Performance Benchmarks
Gemma 4 delivers substantial improvements over Gemma 3 across all major benchmarks:
| Benchmark | Gemma 4 31B | Gemma 3 27B | Improvement |
|---|---|---|---|
| Arena AI (text ELO) | ~1452 (#3 open) | Lower ranking | Significant |
| BigBench Extra Hard | 74.4% | 19.3% | +55.1 pts |
| MMMLU (multilingual) | 88.4% | 70.7% | +17.7 pts |
| AIME 2026 (math) | 89.2% | 20.8% | +68.4 pts |
| LiveCodeBench (coding) | 80.0% | 29.1% | +50.9 pts |
| GPQA Diamond (science) | 84.3% | 42.4% | +41.9 pts |
The edge models also show strong performance relative to their size, with the 26B MoE ranking #6 among open models on Arena AI despite activating only 3.8B parameters during inference.
Pricing & Plans
Gemma 4 is completely free and open source.
Open Source (Free)
- All model weights downloadable without restrictions under Apache 2.0
- No registration, MAU caps, or usage limits
- Full commercial use permitted with no royalties
- Self-host on your own infrastructure at zero software cost
Third-Party Hosted API
- Available through Google Cloud Vertex AI, OpenRouter, and other providers
- Pricing varies by provider and model size; check each provider's rate card
- Kaggle model access and Colab-based experimentation are available, subject to each platform's current runtime availability and limits
Hardware Costs (Self-Hosting)
- E2B/E4B: Smartphones and devices with 4-8 GB RAM
- 26B MoE: Positioned for desktop computers and small servers
- 31B Dense: Positioned for large servers or GPU clusters
Best For
- Developers building privacy-first mobile apps that need multimodal AI running entirely on-device without cloud dependencies
- Enterprises migrating from proprietary AI APIs to self-hosted open models for cost control and data sovereignty
- Researchers who need a commercially permissive foundation model for fine-tuning on domain-specific multimodal tasks
- IoT and robotics teams deploying AI on edge hardware like Raspberry Pi or NVIDIA Jetson with strict power and memory constraints
- Startups looking to integrate frontier-level AI into products without per-token API costs or licensing overhead
FAQ
How does Gemma 4 compare to Gemma 3?
Gemma 4 adds video support across the family, native audio on E2B and E4B, and raises larger models to 256K tokens, and delivers major benchmark improvements — including a 55-point gain on BigBench Extra Hard.

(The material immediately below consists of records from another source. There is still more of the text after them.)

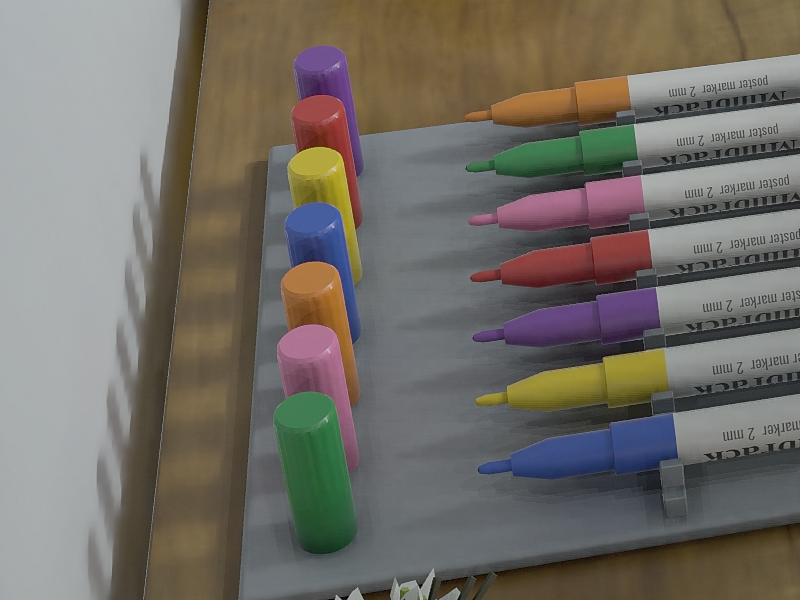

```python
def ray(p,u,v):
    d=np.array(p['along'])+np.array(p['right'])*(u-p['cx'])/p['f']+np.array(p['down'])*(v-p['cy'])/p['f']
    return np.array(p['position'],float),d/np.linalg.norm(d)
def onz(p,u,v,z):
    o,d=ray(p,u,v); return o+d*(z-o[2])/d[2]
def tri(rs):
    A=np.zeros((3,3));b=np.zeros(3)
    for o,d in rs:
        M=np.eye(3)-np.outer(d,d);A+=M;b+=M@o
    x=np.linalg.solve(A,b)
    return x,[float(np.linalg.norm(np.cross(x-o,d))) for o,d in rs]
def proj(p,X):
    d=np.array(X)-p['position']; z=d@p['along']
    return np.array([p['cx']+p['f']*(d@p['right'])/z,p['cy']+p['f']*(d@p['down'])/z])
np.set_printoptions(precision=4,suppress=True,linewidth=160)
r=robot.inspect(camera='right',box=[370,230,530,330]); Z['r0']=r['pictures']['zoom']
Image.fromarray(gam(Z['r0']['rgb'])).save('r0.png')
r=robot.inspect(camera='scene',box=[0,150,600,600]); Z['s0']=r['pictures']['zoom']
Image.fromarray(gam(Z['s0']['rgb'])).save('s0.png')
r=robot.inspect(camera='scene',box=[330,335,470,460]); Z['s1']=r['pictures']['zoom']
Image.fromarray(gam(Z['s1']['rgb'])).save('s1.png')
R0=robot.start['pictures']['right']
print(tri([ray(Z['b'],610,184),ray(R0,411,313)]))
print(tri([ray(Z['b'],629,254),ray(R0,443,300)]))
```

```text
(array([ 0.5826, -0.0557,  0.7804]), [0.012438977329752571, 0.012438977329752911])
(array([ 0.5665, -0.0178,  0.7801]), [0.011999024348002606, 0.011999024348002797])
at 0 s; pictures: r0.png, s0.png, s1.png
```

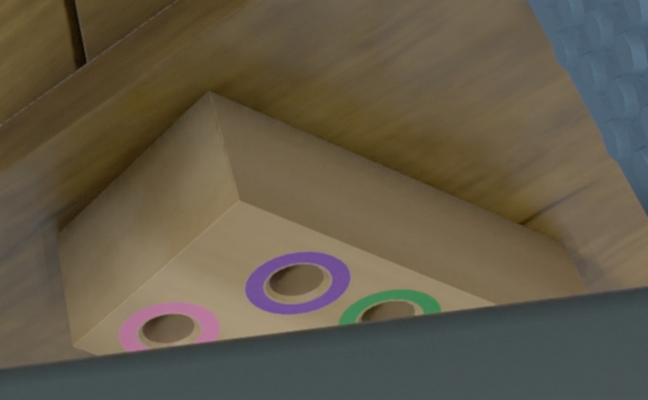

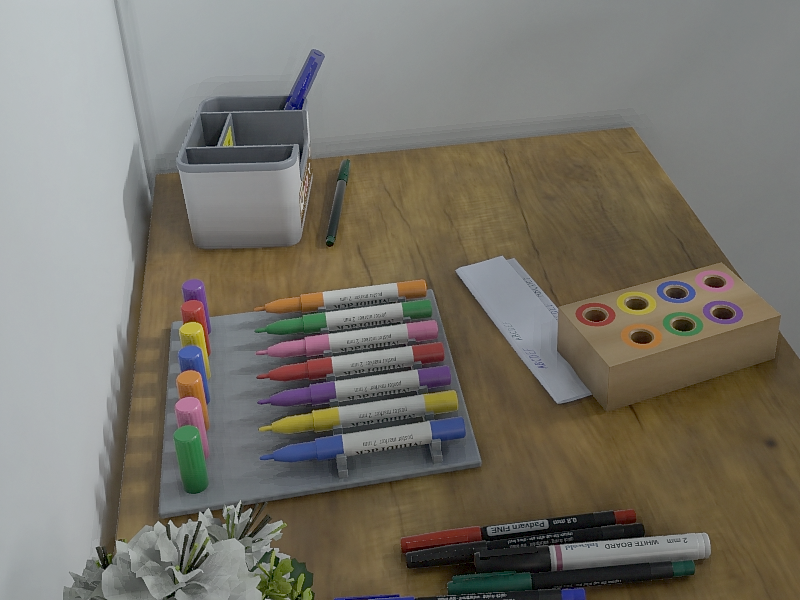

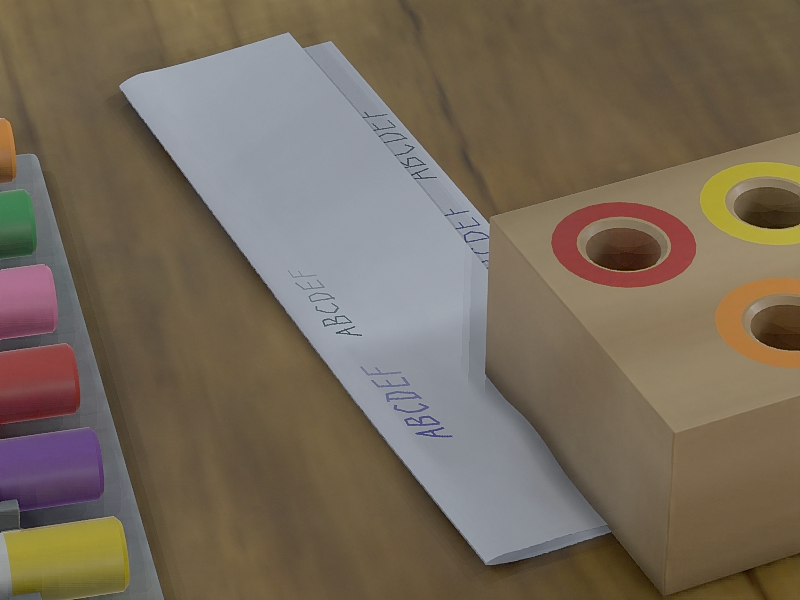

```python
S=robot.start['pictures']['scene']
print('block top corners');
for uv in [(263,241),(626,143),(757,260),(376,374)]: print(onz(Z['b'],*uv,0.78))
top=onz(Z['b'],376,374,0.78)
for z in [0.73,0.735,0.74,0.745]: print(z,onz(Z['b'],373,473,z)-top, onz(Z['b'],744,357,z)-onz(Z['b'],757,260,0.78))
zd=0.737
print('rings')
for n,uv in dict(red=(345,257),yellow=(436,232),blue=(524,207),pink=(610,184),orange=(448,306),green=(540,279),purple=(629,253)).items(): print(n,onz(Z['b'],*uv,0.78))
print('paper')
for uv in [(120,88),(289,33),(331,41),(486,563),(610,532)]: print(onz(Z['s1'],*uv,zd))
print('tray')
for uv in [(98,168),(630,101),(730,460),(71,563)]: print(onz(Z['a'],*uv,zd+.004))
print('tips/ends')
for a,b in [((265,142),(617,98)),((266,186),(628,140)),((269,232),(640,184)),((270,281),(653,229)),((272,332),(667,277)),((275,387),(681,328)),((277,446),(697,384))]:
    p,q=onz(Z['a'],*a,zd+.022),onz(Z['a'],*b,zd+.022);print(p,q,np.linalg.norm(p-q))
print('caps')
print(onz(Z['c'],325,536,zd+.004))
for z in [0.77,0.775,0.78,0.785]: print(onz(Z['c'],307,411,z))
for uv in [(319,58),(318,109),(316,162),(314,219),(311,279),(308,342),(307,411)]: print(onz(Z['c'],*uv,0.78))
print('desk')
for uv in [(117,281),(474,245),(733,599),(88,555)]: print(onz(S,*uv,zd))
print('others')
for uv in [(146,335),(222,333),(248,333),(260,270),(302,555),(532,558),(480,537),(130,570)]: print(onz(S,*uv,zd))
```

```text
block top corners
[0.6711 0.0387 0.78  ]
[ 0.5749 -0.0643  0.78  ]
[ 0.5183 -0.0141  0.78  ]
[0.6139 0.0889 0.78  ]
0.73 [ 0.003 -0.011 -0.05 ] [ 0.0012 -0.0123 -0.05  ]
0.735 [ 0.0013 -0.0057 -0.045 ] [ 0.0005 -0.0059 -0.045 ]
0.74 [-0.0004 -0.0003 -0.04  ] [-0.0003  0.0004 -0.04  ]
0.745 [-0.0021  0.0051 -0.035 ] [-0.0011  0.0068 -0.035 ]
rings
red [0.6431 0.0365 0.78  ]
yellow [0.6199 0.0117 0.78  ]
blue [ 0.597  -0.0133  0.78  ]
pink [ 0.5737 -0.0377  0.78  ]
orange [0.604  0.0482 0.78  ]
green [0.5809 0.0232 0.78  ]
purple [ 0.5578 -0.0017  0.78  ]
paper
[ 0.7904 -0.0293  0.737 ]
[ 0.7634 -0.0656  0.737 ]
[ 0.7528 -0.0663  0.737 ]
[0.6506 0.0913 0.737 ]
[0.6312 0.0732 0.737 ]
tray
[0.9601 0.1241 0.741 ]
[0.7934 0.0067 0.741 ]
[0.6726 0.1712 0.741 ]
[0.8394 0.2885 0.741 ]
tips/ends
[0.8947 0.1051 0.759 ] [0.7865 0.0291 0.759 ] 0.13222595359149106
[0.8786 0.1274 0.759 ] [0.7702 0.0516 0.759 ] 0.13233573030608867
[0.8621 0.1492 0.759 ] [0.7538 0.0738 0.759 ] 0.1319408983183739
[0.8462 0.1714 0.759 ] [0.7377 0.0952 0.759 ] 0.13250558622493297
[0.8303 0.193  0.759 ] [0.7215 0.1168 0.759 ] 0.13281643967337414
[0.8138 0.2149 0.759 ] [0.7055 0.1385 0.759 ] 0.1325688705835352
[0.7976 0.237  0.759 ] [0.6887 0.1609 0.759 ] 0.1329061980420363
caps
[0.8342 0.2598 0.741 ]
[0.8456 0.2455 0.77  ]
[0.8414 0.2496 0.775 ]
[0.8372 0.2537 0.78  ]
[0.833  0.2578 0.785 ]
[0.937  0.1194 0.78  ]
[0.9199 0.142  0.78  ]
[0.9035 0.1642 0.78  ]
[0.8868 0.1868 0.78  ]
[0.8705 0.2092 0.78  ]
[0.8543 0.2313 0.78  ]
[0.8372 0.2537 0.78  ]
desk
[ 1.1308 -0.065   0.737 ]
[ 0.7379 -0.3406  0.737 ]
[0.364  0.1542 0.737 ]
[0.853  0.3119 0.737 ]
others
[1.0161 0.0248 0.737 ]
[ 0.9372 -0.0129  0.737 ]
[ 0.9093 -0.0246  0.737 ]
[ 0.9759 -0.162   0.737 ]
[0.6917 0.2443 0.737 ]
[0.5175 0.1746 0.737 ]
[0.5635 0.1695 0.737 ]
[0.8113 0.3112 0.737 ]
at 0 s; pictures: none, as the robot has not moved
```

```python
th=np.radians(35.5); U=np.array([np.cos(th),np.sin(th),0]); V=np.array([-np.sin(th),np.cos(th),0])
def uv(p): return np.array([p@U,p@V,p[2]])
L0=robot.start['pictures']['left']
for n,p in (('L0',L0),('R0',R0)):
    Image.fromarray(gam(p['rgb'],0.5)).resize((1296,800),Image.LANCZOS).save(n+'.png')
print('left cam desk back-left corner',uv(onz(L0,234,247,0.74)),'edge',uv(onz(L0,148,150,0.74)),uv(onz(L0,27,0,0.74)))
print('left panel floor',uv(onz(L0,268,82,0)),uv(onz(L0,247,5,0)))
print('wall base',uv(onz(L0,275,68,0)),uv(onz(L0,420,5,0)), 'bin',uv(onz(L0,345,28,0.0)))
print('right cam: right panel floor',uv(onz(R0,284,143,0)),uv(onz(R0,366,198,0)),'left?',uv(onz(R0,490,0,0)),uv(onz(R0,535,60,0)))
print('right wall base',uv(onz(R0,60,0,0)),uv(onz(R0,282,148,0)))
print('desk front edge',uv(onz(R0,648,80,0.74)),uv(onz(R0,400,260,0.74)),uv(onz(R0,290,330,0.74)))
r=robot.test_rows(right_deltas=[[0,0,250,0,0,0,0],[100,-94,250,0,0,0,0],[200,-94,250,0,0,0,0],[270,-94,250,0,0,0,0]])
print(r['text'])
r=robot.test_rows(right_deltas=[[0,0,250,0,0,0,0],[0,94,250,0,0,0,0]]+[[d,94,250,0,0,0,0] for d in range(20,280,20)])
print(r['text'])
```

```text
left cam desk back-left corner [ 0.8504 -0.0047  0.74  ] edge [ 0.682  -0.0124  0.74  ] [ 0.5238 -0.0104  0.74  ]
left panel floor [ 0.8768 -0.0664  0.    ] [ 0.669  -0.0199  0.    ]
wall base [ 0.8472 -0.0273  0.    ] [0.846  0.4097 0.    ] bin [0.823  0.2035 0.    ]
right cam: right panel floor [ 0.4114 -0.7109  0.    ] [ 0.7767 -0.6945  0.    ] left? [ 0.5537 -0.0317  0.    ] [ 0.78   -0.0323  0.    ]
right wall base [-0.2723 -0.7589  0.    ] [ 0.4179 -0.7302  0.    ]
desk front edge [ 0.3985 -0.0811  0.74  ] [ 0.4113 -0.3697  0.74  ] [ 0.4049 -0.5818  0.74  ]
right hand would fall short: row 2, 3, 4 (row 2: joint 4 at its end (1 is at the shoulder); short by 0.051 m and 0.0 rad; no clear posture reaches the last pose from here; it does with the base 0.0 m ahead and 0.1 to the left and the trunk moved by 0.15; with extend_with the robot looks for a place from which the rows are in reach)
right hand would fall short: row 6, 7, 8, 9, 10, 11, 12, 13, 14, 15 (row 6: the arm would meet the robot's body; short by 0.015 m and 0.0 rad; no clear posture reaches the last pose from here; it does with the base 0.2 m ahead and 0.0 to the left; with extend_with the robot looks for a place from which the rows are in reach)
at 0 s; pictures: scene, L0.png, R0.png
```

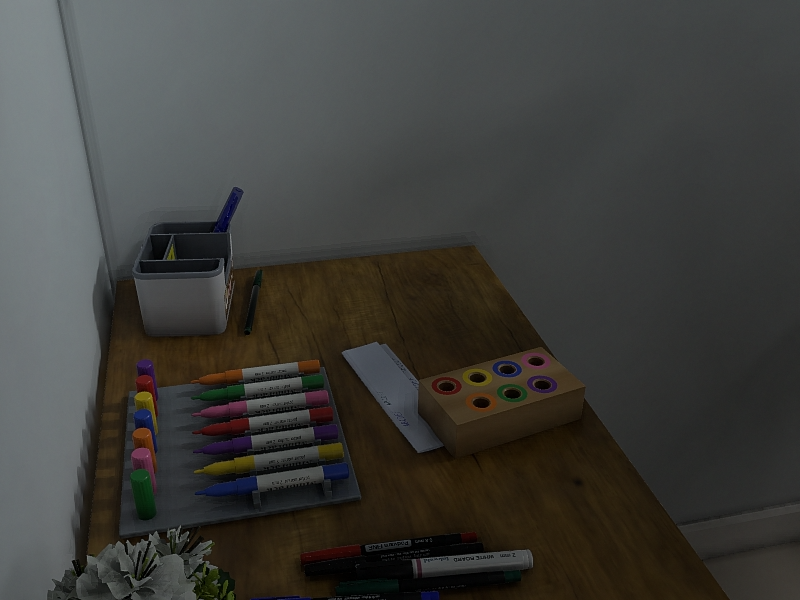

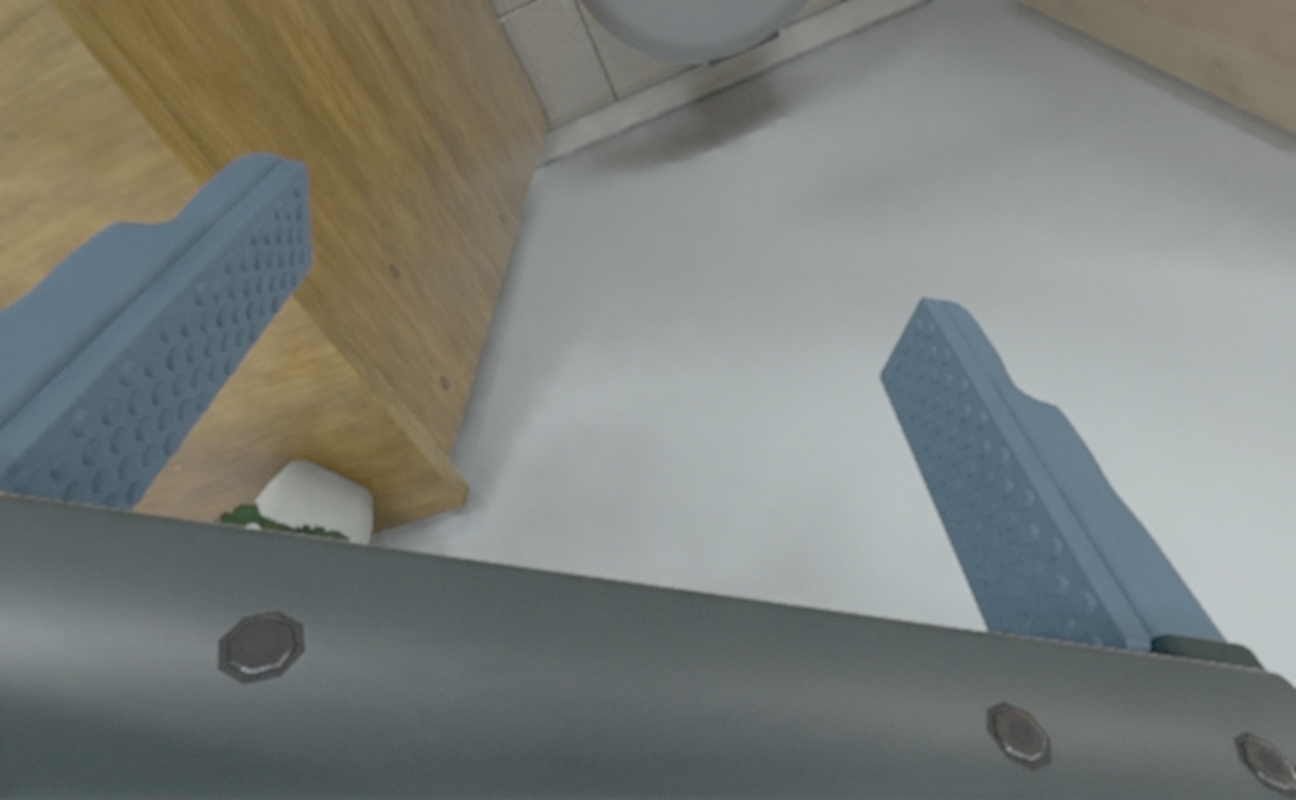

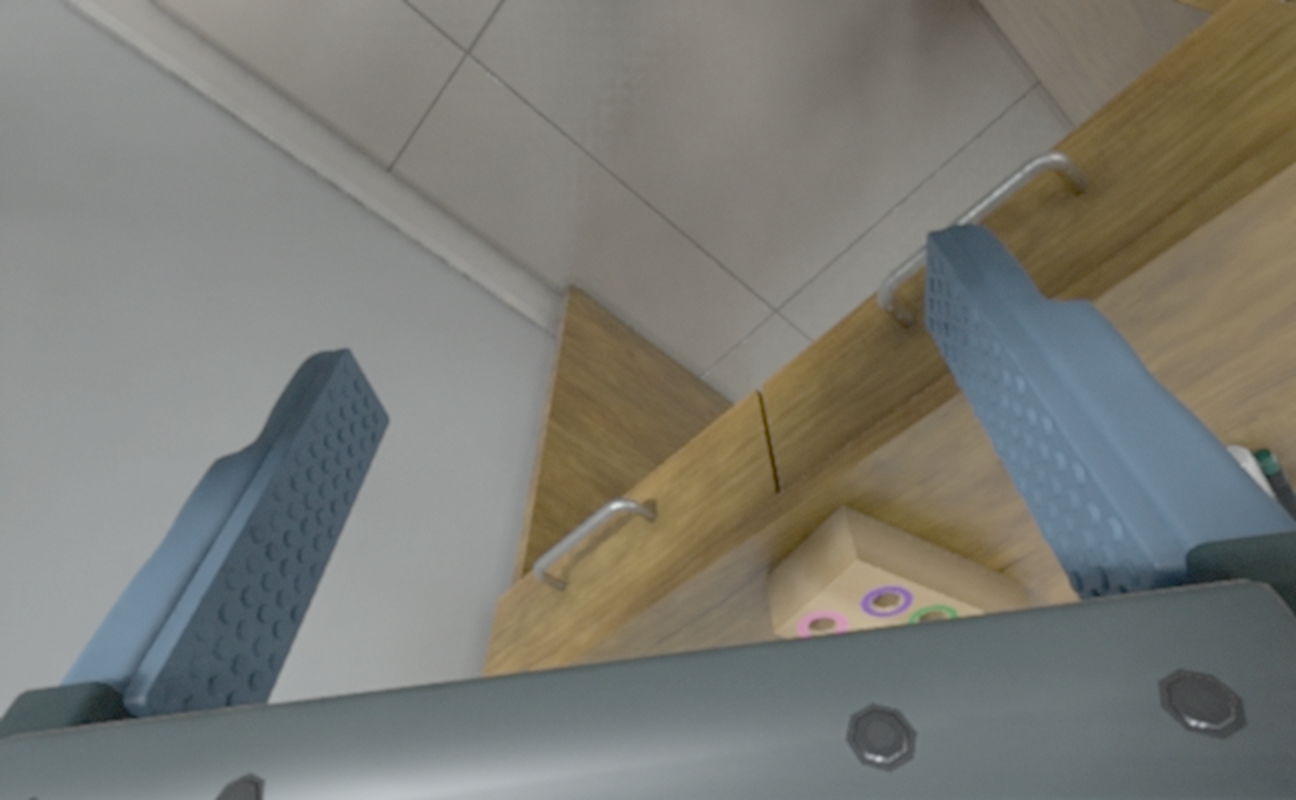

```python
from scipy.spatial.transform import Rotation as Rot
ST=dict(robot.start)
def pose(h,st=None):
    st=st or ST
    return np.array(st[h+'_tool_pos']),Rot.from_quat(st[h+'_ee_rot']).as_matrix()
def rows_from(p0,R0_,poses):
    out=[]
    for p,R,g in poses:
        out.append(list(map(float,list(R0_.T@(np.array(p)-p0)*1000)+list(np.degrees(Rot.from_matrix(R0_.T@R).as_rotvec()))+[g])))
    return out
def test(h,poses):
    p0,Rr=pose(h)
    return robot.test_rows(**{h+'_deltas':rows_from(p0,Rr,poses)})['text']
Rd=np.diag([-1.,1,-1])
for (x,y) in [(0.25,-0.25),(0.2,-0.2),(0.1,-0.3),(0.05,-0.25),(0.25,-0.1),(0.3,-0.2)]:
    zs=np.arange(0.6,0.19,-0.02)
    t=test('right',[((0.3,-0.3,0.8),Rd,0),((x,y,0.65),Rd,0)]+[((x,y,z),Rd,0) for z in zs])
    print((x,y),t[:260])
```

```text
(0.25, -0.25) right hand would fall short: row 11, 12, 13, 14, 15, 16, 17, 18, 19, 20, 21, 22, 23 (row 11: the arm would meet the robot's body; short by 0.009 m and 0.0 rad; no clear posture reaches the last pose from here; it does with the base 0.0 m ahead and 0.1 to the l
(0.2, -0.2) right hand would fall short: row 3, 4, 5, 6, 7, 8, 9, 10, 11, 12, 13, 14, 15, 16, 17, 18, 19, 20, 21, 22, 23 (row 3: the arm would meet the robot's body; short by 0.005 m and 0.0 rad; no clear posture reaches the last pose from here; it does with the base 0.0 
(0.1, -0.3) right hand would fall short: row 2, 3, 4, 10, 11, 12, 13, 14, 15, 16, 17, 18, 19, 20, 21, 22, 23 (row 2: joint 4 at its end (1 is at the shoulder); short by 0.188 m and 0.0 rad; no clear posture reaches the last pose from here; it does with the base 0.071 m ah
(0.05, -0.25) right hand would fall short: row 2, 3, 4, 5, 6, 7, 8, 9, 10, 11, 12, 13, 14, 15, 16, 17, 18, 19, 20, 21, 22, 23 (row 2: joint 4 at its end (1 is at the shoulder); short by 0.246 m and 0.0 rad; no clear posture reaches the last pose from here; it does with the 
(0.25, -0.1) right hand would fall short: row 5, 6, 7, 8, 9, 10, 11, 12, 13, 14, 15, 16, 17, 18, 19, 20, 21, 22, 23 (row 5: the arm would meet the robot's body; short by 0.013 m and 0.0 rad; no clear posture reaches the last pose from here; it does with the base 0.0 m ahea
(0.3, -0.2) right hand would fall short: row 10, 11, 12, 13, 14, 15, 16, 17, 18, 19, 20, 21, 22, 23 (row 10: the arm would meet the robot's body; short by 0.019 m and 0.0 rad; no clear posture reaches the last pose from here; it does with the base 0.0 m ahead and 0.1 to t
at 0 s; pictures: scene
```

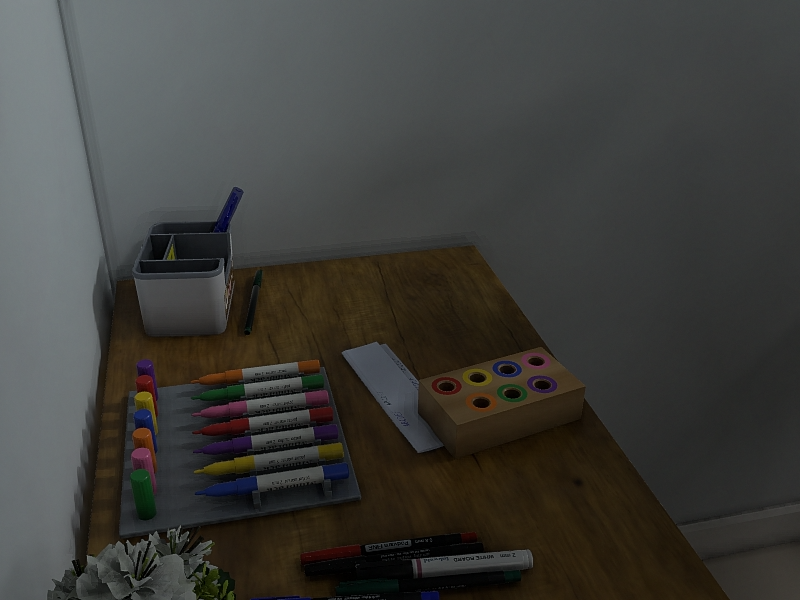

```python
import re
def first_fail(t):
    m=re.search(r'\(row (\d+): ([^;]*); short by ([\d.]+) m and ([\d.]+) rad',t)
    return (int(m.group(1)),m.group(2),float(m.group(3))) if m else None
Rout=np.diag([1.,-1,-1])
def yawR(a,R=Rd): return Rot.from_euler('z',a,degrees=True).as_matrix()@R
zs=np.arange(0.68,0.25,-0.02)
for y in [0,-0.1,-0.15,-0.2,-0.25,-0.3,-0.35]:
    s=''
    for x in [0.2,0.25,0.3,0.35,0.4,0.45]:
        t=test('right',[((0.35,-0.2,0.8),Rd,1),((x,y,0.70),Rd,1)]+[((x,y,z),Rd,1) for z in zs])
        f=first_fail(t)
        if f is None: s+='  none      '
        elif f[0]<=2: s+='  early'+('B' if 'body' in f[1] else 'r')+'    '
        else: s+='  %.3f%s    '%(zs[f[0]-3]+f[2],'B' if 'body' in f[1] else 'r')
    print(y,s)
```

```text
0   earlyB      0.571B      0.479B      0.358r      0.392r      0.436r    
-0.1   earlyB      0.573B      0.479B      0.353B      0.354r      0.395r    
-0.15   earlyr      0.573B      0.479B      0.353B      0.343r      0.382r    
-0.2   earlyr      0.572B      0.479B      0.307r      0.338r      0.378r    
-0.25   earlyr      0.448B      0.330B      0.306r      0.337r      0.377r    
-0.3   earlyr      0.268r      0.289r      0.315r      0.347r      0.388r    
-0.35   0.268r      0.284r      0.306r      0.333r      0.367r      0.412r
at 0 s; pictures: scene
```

It also switches to Apache 2.0 licensing, removing the usage restrictions present in previous Gemma versions.
Can I upgrade from Gemma 3 fine-tunes to Gemma 4?
Gemma 4 uses a different architecture from Gemma 3, so existing LoRA adapters and fine-tuned weights are not directly compatible. You will need to re-run fine-tuning on the Gemma 4 base models using your training data. Google provides official fine-tuning guides for JAX, Keras, and Hugging Face Transformers.
Which Gemma 4 model should I choose?
Choose E2B for maximum speed on mobile devices, E4B for better reasoning on phones and tablets, 26B MoE for desktop applications balancing quality and latency, and 31B Dense for maximum quality on servers or as a fine-tuning base. The AI app builder category can help you find tools to integrate these models.
Is the Apache 2.0 license really unrestricted?
Yes. Apache 2.0 permits commercial use, modification, and redistribution subject to the license terms, replacing Gemma's earlier custom licensing approach. This is a significant change from the previous Gemma license, which included acceptable-use restrictions and required acknowledgment of Google's usage policies.
What platforms support Gemma 4 on day one?
Gemma 4 launched with official support across Hugging Face, LiteRT-LM, vLLM, llama.cpp, MLX, Ollama, NVIDIA NIM/NeMo, LM Studio, Docker, and related tooling, Google Cloud Vertex AI, Google Kubernetes Engine, and NVIDIA's RTX AI tools. Mobile deployment is supported through Google AI Edge Gallery and the MediaPipe LLM Inference API.